Lower Egypt having been a desert area, there is no way  this cattle specie could have originated in such sandy desert environment but most likely around the source of the Nile where there is vast plains of lush vegetation and fresh water in fair climate making it possible for such a majestic Animal to have come about and thrived.The appearance of the cow shows a specie that stemmed from a much greener environmental area compared to general characteristics of desert animals such as Camels.

This also proves that ancient Egyptians and Garamantes traveled and traded back and forth in-land Africa in search for Animals for domestication and other animal based products such as leopard skins,tasks,bones,blood,meat,grains, medicinal herbs, frankincense ,spices,fruits, iron,gold, Lime stone and slaves and concubines.Paintings of east African birds such as cranes,ibis and animals i.e giraffes and hyena e.t.c can be seen in ancient Egyptian art.Ancient people from the north of Africa i.e the Numidians,Garamantes and Egyptians traveled and interacted as far as the Zambezi river.It is during these early incidents of hunting and trading expeditions in pre-dynastic periods that the breed was taken to Saharan Kingdoms and Ancient Egypt from central African grasslands (Savannah) and later earned a symbolical  reverence and worship among early Egyptians.They also regularly traveled from Egypt down south to the source of the  Nile in Uganda and around lake Tanganyika alternatively to offer  sacrifices to the  Nile Gods   and along several other positions on river’s journey north for its purification and flood inundation.

The Ankole-Watusi cattle in  Uganda, Rwanda , Burundi and Eastern Congo with their truly distinctive horns, are known around the world for their giant horns that can grow to eight feet in length.. ,in flat, circular or lyre shapes. These horns not only provide formidable defense against predators, but blood circulating through the honeycomb interior provides an efficient mechanism to cool the animal’s body temperature in a  hot climatic instances, just like a giant radiator.

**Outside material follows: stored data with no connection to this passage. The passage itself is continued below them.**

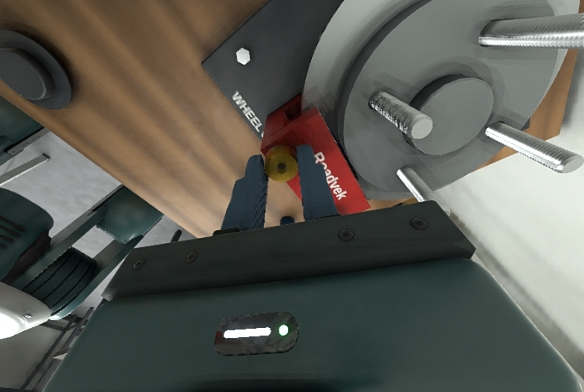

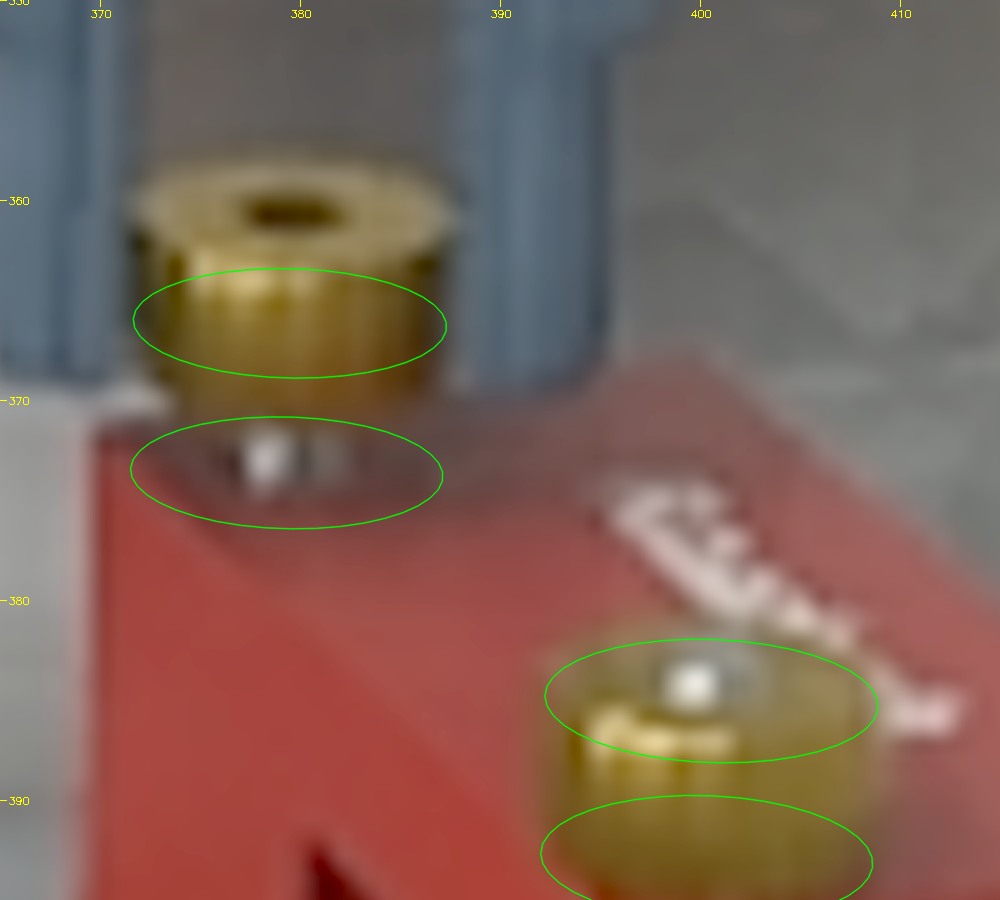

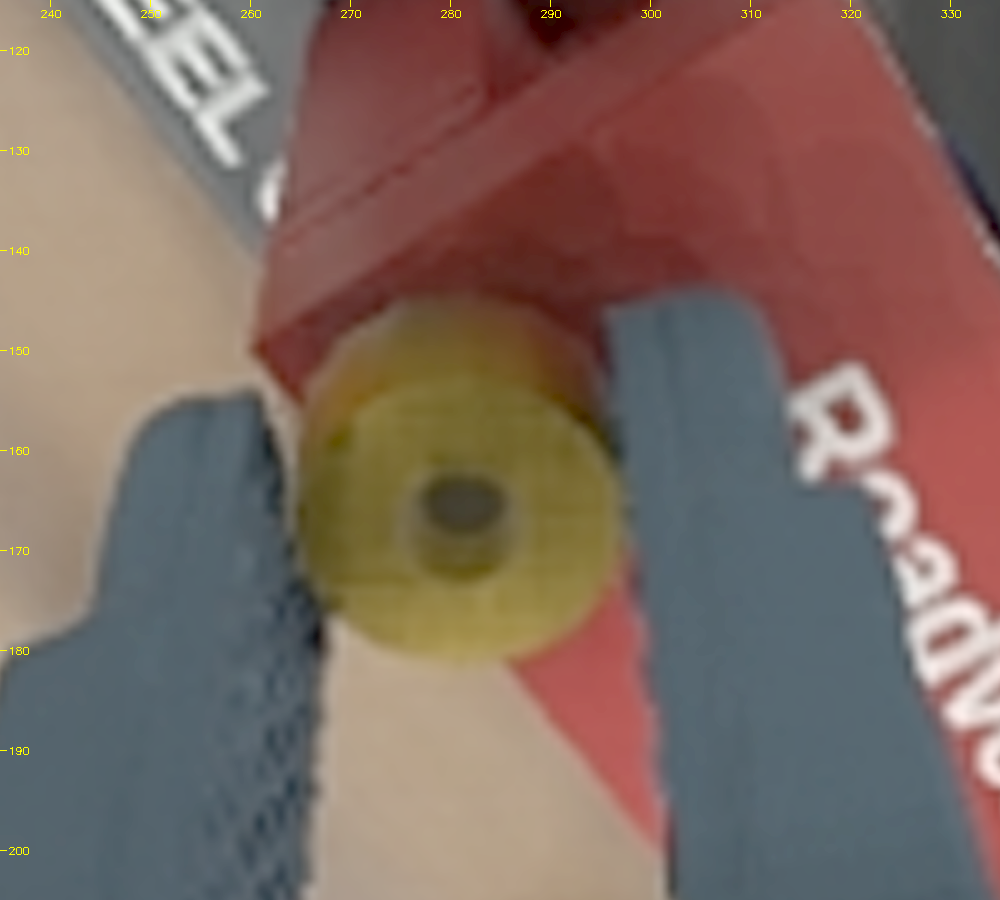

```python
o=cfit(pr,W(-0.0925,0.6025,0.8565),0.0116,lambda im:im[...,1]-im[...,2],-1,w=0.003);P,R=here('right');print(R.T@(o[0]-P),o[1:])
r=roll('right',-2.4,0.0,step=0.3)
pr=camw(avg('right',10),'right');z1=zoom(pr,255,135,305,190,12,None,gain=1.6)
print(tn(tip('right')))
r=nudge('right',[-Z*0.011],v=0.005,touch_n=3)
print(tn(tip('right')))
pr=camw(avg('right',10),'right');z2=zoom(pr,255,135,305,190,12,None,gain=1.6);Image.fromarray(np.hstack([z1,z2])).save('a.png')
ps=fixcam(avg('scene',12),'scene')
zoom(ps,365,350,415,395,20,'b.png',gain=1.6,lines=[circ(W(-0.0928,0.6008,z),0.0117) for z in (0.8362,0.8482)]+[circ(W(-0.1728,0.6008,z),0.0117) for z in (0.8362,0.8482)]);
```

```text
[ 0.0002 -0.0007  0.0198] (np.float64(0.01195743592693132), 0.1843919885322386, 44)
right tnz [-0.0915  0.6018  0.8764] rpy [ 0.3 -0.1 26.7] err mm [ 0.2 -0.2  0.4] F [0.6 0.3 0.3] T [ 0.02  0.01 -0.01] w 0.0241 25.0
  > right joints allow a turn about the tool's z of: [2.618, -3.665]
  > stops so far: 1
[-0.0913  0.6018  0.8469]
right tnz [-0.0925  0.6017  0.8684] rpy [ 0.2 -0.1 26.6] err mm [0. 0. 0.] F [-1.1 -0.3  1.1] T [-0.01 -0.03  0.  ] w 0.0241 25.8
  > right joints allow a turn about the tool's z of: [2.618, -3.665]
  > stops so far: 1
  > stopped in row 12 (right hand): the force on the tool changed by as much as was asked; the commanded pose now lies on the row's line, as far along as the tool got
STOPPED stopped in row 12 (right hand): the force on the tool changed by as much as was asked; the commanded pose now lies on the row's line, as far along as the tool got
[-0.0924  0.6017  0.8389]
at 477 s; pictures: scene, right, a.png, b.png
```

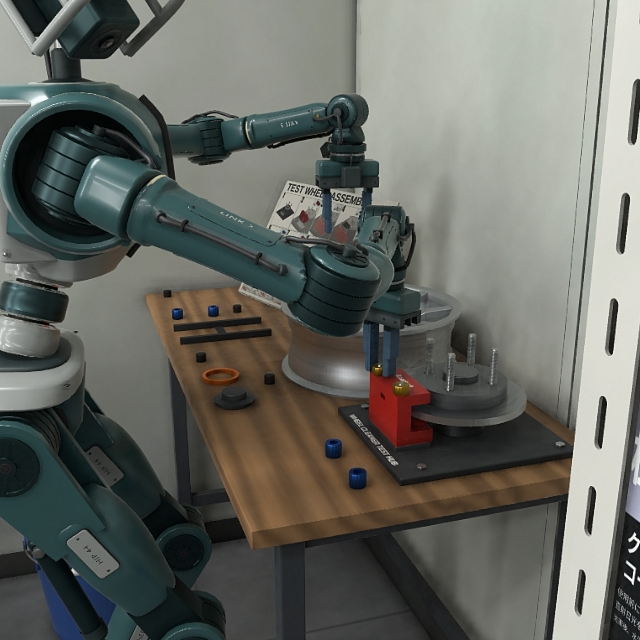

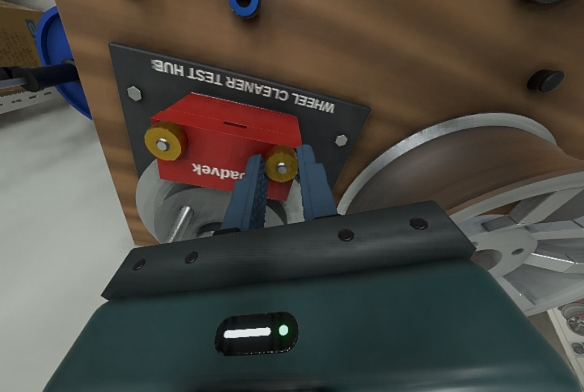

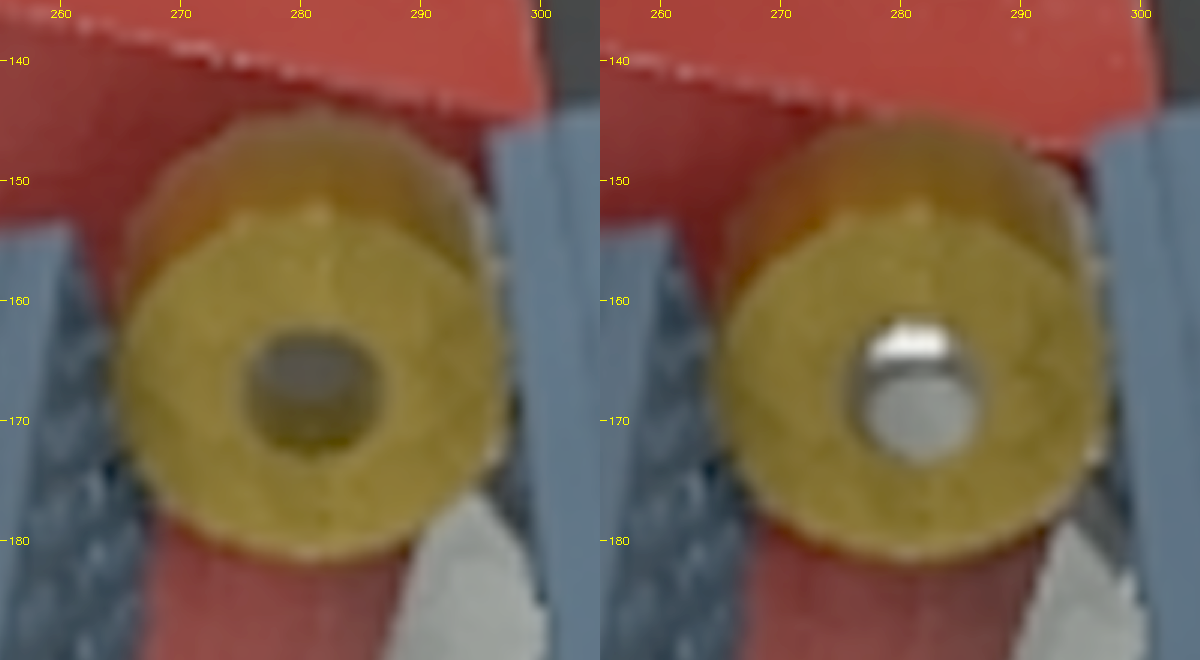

In Uganda the Banyankole/ Banyoro-Hima-Hema  tribe’s variety is known as the Ente zenya-Ankole (ANKOLE CATTLE). In Rwanda and Burundi, the Tutsi-Nyamulenge tribe’s variety is called the Watusi(these involve of Inyambo and inkuku types) or Inka Ntutsi (WATUSI CATTLE). Culturally the animals that  grew the longest horns were reserved for the royalty, and are called “Cattle of Kings” for this reason. The true name of this breed of cattle is the Ankole-Watusi from Hima-Nyankole and Tutsi tribes they originated from.In other tales the cattle are associated with the ancient Cwezi people and the batembuzi who are thought to have been the cows breeders and distributors over time.

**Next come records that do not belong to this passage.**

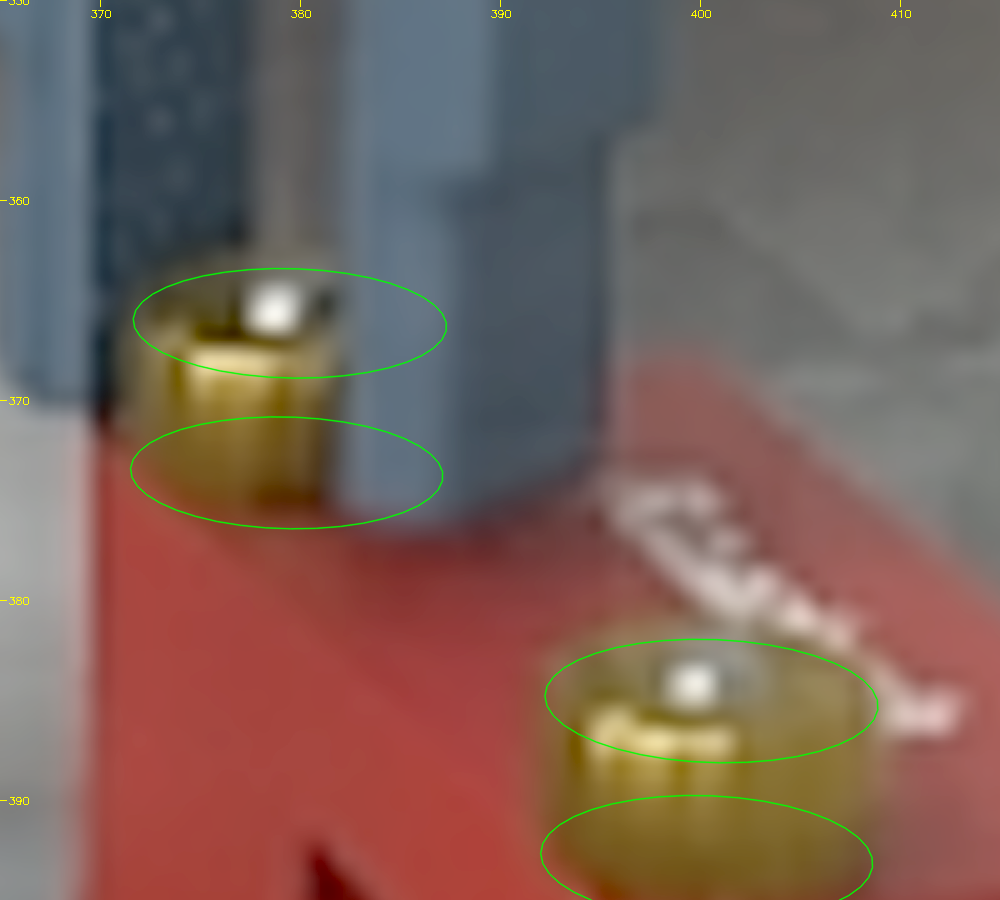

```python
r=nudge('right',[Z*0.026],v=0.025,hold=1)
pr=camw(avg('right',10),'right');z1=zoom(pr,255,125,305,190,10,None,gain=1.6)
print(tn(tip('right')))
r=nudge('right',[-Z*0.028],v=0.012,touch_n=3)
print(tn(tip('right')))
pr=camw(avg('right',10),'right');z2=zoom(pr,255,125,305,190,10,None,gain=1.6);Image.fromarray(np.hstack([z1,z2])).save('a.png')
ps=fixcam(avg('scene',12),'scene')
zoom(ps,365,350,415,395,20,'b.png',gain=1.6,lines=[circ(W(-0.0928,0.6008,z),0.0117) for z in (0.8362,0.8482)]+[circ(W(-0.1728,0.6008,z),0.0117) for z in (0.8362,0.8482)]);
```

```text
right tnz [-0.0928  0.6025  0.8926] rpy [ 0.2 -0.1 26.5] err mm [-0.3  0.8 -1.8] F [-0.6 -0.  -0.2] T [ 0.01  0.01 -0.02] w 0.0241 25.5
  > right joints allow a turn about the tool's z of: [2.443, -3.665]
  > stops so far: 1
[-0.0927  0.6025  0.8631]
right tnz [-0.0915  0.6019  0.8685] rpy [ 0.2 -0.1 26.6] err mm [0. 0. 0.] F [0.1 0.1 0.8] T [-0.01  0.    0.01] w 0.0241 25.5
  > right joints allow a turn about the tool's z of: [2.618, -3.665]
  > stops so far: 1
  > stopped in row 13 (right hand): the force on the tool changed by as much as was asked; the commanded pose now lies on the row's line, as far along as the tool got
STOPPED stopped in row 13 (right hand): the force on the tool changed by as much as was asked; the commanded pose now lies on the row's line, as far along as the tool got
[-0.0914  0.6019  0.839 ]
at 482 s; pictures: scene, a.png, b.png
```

Ankole-Watusi cows are spectacular in all aspects.They are elegant and graceful.Other tribes that depend on these breed of cows are the Masai,Banyoro,Bahaya and the Itesots

 SIZE

The Ankole-Watusi are medium-sized cattle, with bulls weighing up to 1,600 pounds and cows up to 1,200 pounds, standing approximately six feet tall at the shoulder and are a very social breed. Watusi horns can reach 8 feet tip to tip and can have a base circumference of up to 28 inches.  Calves Newborn calves weigh just 30–50 pounds (14–23 kg) and remain small for several months

In East Africa, traditional wealth was measured in living heads of cattle.

ANKOLE COW AS SACRED.

The breed was/is sometimes regarded among Tutsi and Bahima tribes as sacred.Also in ancient Egyptian beliefs and contemporary Indo- religions.

The notion of a sacred cow is  relatively seen in ancient Egyptian Tenetian faith which is an animal husbandry based faith also practiced by ancient Elamites. It existed from Africa to Indus valley.